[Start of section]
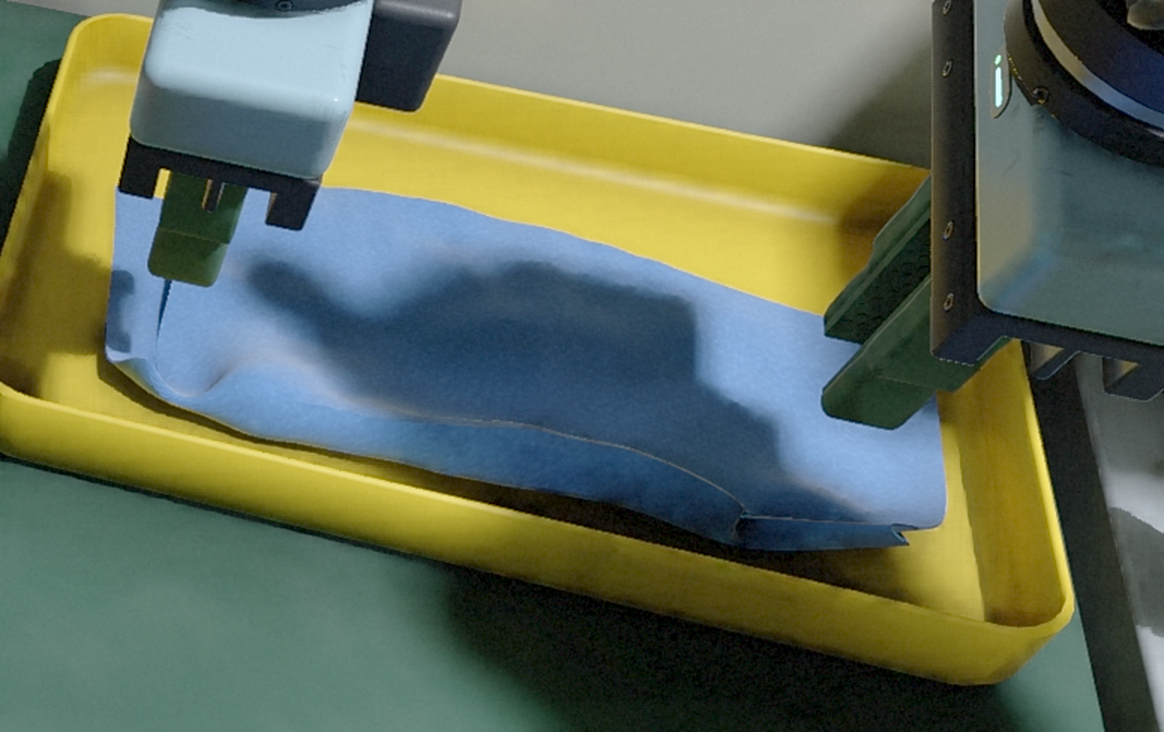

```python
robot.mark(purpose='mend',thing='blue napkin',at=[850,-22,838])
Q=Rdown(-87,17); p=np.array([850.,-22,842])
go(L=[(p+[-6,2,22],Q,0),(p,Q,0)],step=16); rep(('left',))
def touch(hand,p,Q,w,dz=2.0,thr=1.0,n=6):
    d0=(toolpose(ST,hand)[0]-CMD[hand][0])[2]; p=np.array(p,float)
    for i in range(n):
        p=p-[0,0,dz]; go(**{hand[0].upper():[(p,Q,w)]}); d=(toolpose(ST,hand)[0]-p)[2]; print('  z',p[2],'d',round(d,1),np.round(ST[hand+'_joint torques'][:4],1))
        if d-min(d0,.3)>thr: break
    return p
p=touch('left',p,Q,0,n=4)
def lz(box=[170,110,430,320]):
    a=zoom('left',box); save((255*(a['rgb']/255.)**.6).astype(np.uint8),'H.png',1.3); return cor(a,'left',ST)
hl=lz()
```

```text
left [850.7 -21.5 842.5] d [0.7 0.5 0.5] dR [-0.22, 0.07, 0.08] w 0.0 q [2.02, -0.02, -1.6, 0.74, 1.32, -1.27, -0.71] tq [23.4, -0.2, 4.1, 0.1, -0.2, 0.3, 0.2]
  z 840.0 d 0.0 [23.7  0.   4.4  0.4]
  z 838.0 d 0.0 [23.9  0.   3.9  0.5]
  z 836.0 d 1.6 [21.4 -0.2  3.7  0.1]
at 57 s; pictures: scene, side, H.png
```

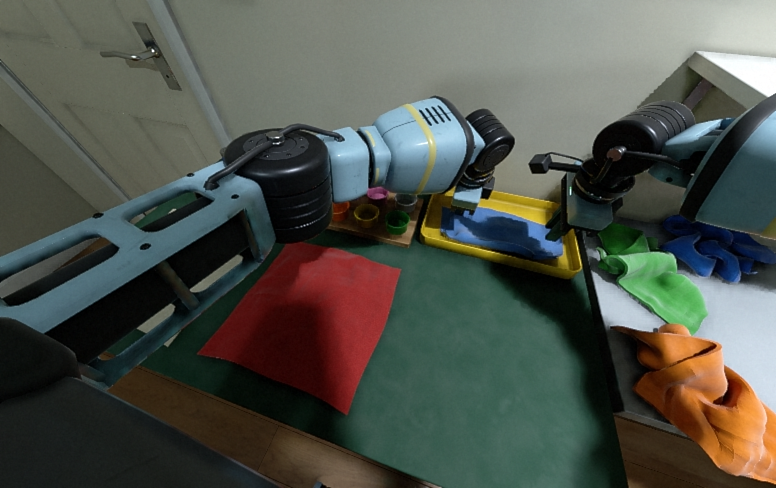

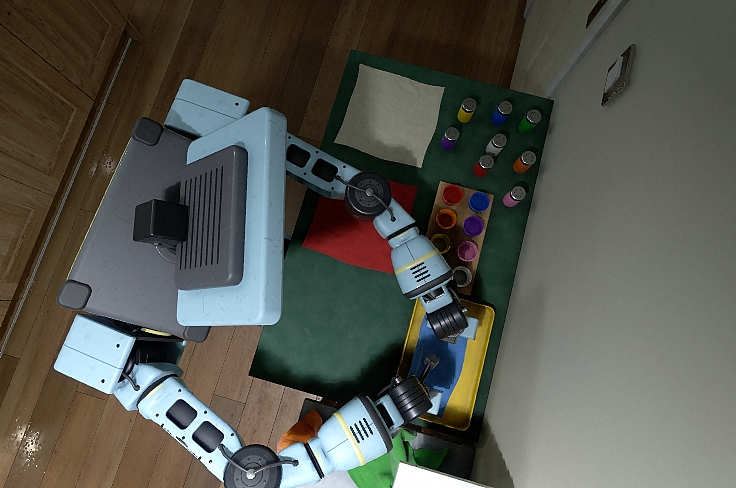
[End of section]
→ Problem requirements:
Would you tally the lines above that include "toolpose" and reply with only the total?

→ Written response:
2